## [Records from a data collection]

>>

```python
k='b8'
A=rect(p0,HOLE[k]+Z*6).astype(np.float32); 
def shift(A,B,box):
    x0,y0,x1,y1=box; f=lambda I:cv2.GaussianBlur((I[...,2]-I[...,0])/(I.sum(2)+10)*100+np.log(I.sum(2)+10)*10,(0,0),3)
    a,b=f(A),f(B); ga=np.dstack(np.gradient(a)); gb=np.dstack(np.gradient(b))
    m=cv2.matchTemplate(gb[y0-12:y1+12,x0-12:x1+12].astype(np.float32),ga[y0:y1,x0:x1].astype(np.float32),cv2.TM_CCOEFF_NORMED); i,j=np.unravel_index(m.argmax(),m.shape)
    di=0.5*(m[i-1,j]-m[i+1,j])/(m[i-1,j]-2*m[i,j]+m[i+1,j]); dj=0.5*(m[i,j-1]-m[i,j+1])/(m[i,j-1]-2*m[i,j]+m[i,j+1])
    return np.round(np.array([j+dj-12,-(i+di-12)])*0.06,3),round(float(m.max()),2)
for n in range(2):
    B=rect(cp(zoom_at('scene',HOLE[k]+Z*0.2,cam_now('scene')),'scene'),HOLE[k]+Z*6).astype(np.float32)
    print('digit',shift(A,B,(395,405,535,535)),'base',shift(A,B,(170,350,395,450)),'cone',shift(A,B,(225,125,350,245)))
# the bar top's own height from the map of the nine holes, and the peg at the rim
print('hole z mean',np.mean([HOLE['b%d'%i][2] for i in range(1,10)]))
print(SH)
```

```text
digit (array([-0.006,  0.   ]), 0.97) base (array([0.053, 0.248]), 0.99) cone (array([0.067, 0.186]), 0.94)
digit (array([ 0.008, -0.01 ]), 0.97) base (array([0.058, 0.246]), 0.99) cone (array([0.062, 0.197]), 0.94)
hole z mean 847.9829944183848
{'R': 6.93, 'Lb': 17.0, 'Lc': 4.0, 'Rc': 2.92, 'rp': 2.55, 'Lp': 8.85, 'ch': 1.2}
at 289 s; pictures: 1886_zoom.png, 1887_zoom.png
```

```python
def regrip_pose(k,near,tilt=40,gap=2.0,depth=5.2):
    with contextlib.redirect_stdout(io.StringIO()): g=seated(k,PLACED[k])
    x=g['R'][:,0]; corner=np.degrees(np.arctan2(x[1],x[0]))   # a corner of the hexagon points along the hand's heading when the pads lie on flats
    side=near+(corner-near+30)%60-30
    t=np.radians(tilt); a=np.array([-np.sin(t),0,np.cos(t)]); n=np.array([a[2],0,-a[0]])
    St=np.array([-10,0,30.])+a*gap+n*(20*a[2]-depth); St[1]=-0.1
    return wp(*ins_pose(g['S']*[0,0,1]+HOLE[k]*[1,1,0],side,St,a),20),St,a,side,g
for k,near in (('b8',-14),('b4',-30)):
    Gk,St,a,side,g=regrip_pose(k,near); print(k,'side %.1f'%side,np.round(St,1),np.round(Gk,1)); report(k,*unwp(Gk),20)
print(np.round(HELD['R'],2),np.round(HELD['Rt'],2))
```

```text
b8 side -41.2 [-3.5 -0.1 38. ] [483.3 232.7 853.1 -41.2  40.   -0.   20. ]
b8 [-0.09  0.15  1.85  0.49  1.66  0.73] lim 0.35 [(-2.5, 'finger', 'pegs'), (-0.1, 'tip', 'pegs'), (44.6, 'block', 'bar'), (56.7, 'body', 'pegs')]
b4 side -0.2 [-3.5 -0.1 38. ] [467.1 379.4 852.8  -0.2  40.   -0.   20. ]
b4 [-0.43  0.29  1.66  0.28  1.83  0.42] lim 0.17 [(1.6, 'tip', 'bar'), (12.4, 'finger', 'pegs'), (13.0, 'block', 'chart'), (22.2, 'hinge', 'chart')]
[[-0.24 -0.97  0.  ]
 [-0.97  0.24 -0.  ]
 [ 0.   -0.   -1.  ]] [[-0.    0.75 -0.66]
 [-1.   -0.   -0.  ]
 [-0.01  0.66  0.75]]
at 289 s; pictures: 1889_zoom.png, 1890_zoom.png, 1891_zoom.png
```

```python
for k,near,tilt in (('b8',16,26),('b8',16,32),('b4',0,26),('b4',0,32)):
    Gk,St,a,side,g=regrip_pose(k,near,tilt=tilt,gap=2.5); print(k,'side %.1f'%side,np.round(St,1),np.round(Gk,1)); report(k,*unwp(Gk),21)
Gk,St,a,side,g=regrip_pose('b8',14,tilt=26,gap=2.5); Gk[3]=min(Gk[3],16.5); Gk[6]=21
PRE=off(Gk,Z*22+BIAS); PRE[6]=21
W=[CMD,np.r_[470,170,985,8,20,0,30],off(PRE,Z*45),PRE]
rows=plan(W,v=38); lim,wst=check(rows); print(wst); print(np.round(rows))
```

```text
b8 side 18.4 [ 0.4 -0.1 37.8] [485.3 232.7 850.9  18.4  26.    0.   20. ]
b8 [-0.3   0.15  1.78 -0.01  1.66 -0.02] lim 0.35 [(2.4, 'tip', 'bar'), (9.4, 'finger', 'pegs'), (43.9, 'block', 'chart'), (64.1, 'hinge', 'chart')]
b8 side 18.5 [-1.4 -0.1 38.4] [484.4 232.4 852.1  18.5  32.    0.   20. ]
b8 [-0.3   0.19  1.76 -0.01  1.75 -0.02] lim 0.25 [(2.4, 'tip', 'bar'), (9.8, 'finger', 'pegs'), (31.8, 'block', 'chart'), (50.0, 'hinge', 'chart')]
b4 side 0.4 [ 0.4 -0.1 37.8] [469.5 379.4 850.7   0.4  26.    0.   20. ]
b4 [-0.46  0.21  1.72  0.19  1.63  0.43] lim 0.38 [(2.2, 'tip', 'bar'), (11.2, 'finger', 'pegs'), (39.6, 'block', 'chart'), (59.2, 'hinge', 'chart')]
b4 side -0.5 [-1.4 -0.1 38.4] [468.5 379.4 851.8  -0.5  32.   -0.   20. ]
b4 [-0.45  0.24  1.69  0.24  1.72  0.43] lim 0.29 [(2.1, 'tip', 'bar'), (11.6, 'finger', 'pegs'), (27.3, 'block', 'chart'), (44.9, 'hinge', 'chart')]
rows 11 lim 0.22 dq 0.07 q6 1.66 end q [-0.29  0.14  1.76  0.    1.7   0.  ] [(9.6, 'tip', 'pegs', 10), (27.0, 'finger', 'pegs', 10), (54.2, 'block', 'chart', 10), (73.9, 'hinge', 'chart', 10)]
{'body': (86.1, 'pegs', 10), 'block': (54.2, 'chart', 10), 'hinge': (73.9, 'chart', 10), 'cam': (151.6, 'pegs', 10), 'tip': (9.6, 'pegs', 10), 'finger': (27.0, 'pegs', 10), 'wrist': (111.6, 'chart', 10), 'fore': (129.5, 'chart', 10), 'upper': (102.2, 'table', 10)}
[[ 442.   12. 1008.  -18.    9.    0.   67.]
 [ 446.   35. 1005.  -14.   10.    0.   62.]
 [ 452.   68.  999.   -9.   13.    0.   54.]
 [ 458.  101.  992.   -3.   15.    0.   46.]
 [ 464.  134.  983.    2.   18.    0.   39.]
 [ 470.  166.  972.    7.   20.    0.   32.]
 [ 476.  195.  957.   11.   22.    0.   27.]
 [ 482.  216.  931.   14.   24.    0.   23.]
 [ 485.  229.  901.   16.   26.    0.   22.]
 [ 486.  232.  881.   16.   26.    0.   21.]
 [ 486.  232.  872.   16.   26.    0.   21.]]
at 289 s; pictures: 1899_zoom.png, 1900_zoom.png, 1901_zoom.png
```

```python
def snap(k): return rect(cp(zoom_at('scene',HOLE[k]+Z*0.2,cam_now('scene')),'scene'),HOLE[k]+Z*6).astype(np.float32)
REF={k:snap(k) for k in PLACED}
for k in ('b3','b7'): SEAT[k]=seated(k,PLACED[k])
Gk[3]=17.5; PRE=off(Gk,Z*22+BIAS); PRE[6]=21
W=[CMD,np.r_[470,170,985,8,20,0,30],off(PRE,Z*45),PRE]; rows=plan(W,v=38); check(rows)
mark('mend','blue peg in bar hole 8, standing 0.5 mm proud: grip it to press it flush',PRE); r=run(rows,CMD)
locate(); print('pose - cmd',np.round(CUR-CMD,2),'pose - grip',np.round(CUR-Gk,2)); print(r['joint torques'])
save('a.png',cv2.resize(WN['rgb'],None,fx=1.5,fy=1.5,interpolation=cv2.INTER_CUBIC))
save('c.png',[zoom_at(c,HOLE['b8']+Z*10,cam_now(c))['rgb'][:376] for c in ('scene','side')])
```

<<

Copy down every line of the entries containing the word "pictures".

at 289 s; pictures: 1886_zoom.png, 1887_zoom.png
at 289 s; pictures: 1889_zoom.png, 1890_zoom.png, 1891_zoom.png
at 289 s; pictures: 1899_zoom.png, 1900_zoom.png, 1901_zoom.png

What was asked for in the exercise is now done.